Acrid ozone and the heavy copper stench of blood choked the air. Beneath my boots, the superheated soil had vitrified, crunching like shattered glass with every step.
Down in the depression, a localized mana storm raged. Blue-black currents spun like a thousand invisible bandsaws, grinding any loose rock sucked into its vortex into fine dust.
Selena lay dead center in the maelstrom.
The fallen Empress of the Cloud Summit looked like a plucked, bleeding parrot. Her white-gold ceremonial robes—symbols of absolute divine authority—were shredded into mud-caked ribbons. Most brutal was her back. The right wing had been violently torn off. Jagged bone spurs poked through the tissue, leaking unregulated golden god-blood into the dirt.
“Let me finish her!”
Garza’s roar rattled my eardrums. He swung his greatsword, trying to force his way into the crater. The moment he clipped the storm’s edge, invisible wind blades gouged deep trenches into his heavy black-iron plating.

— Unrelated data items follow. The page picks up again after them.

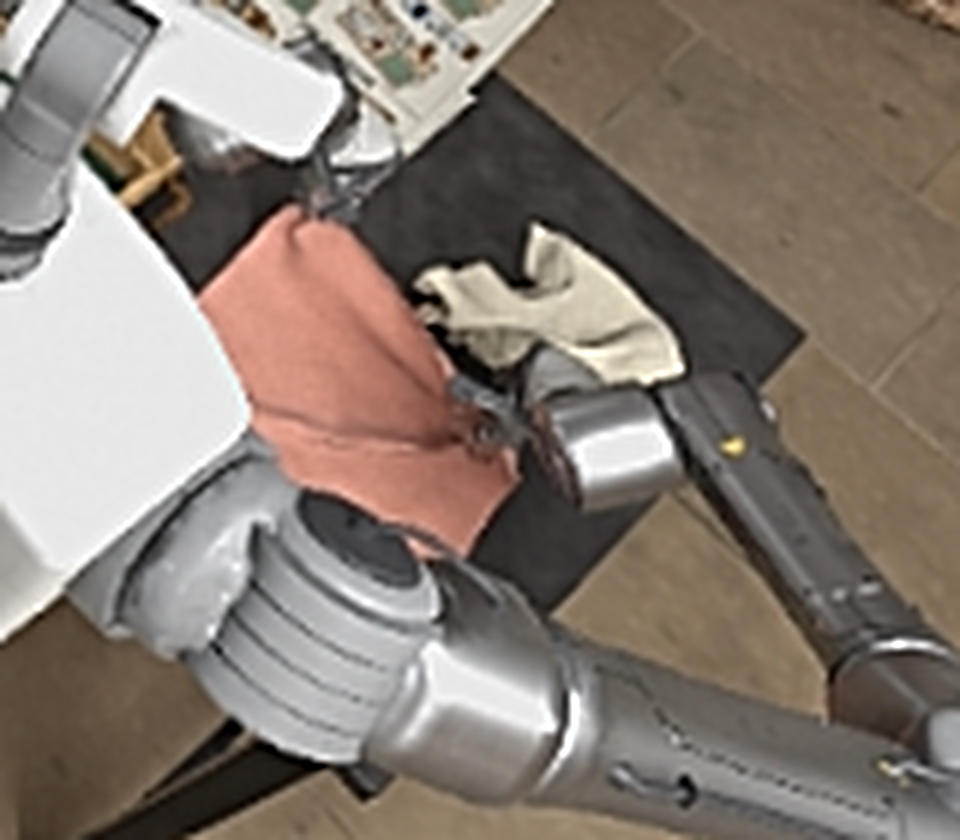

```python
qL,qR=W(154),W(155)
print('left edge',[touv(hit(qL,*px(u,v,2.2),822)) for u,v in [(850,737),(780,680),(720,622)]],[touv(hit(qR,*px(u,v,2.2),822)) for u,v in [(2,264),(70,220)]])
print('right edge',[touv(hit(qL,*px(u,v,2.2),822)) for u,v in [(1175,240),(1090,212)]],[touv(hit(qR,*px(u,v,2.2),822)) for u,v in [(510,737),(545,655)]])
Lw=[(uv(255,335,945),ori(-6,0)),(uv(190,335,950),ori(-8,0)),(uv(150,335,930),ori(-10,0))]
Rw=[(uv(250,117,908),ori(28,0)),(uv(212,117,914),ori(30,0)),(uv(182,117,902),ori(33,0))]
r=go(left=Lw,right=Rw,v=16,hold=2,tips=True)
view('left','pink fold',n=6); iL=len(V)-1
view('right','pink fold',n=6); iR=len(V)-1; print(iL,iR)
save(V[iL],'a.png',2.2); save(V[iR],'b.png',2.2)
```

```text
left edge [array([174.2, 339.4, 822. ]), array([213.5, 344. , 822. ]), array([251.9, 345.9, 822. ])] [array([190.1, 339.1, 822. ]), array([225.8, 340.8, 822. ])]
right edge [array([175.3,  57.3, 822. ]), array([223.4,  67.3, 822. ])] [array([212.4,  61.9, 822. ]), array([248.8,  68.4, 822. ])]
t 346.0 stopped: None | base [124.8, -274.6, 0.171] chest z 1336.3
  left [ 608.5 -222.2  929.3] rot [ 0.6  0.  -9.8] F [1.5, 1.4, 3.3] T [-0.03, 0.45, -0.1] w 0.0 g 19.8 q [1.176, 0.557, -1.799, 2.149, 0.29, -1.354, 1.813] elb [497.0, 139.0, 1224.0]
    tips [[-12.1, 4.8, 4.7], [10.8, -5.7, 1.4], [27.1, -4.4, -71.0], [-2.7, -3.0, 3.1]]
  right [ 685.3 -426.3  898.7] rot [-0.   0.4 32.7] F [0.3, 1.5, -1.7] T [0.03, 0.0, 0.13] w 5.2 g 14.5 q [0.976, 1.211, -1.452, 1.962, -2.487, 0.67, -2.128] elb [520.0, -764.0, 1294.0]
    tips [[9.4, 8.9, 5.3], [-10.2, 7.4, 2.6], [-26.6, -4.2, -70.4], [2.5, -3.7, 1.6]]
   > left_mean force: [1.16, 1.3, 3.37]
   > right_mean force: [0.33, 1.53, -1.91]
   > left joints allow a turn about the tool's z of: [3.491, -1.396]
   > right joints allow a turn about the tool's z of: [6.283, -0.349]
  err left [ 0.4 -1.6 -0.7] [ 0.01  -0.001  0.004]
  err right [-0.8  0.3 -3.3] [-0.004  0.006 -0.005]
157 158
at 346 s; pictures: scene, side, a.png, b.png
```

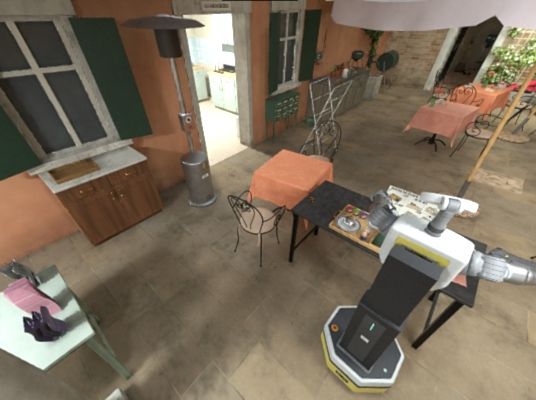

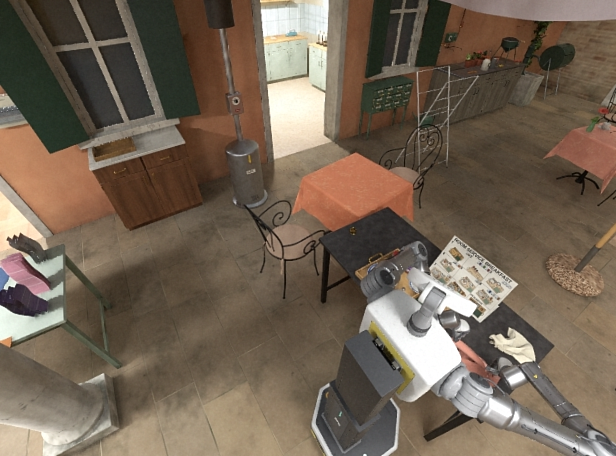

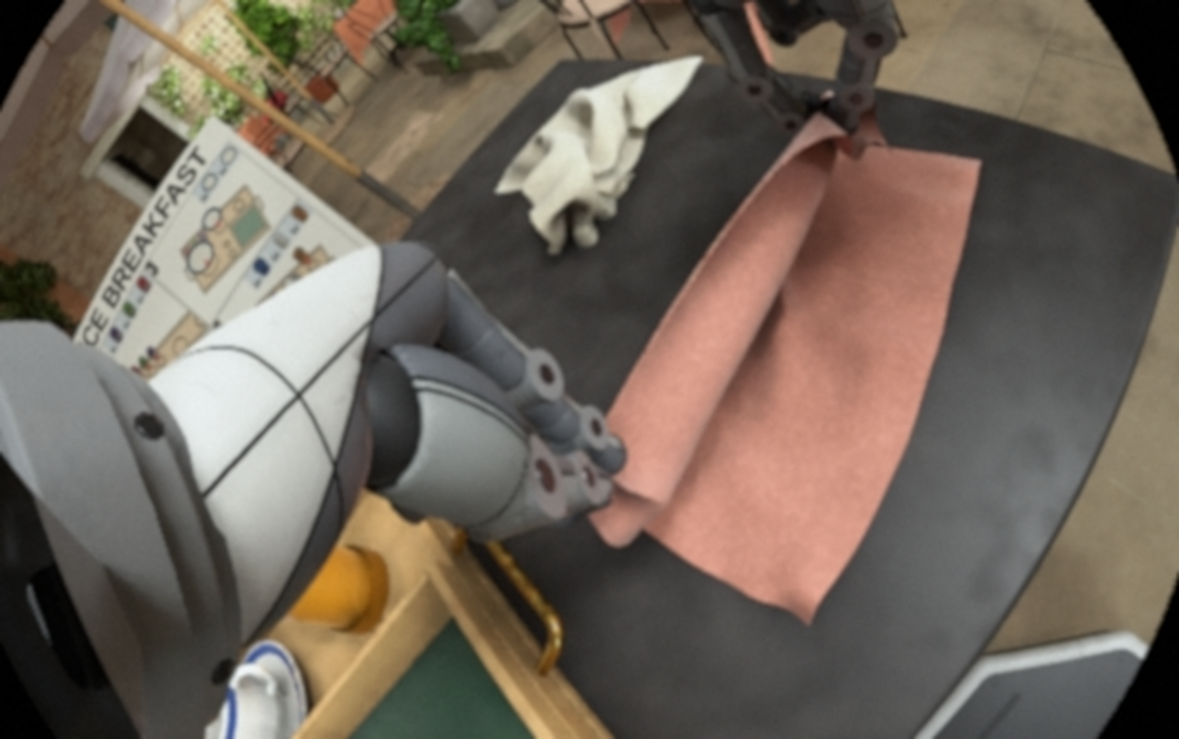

Forced back, the Wolf King gripped his hilt with his remaining left hand—pure, concentrated murder burned in his single eye.
All around us, the wolf packs rumbled with bloodlust. Hundreds of green eyes stayed locked on the pit, waiting for the vortex to vent the last of its pressure so they could tear the Empress apart.
Standing beside me, Zayla had her short swords already drawn. Her amber slit-pupils were dilated, her breathing shallow and ragged. Twelve years of blood debt had finally hit the collection date.
Tension ratcheted up, snapping point imminent.
Suddenly, a white-gloved hand plucked at my hem.
Jasta.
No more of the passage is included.